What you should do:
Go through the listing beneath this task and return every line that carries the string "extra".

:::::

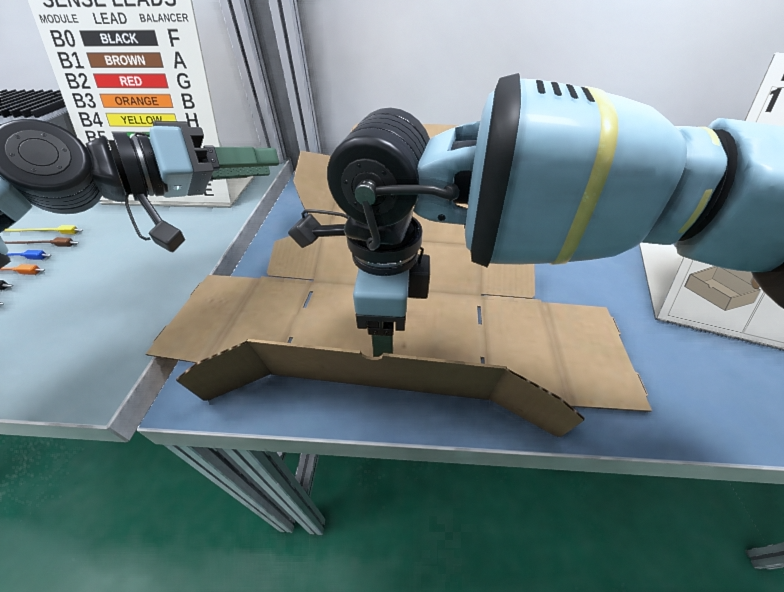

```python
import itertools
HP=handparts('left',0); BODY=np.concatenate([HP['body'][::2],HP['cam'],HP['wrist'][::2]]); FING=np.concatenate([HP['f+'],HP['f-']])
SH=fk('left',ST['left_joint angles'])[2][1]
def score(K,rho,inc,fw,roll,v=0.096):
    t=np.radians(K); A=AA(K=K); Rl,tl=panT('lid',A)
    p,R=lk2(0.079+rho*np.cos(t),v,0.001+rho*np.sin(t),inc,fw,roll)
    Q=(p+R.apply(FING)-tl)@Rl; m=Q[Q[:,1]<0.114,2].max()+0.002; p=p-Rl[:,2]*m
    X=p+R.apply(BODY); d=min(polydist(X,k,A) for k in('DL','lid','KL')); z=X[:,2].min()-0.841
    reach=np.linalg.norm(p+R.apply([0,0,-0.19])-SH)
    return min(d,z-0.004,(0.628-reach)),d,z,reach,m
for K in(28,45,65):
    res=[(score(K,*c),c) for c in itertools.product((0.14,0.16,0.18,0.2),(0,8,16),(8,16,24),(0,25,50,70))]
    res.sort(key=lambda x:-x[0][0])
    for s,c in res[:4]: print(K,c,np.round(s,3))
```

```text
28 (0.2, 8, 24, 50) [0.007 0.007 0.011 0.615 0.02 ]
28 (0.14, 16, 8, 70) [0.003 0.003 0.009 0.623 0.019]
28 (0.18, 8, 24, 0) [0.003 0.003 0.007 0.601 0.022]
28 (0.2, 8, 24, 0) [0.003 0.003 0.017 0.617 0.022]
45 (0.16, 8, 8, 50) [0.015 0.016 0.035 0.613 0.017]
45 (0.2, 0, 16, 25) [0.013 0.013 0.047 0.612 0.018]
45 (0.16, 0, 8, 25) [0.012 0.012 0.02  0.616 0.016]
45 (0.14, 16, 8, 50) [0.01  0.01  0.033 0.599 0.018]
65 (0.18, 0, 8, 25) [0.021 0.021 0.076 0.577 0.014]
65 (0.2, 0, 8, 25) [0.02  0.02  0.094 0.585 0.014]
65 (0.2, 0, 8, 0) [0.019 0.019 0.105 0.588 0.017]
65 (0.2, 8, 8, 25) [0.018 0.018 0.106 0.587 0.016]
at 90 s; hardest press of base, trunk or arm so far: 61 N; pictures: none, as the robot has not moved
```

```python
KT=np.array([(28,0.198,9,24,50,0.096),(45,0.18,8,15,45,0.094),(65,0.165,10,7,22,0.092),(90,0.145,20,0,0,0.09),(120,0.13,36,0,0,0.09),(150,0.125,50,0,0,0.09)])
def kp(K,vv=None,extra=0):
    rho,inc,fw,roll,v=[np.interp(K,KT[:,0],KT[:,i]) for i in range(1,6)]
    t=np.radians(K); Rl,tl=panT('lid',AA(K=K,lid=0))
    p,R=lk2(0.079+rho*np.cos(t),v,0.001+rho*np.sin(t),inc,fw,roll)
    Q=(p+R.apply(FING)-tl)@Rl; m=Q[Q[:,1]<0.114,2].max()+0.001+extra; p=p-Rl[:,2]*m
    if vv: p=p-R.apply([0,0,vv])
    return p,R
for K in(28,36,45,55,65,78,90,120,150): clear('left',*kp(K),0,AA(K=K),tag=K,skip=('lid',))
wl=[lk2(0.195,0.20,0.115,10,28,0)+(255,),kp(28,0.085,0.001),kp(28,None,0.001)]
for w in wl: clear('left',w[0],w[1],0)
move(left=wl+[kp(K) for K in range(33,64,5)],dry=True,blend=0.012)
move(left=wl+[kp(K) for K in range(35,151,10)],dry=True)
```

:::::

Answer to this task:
def kp(K,vv=None,extra=0):
    Q=(p+R.apply(FING)-tl)@Rl; m=Q[Q[:,1]<0.114,2].max()+0.001+extra; p=p-Rl[:,2]*m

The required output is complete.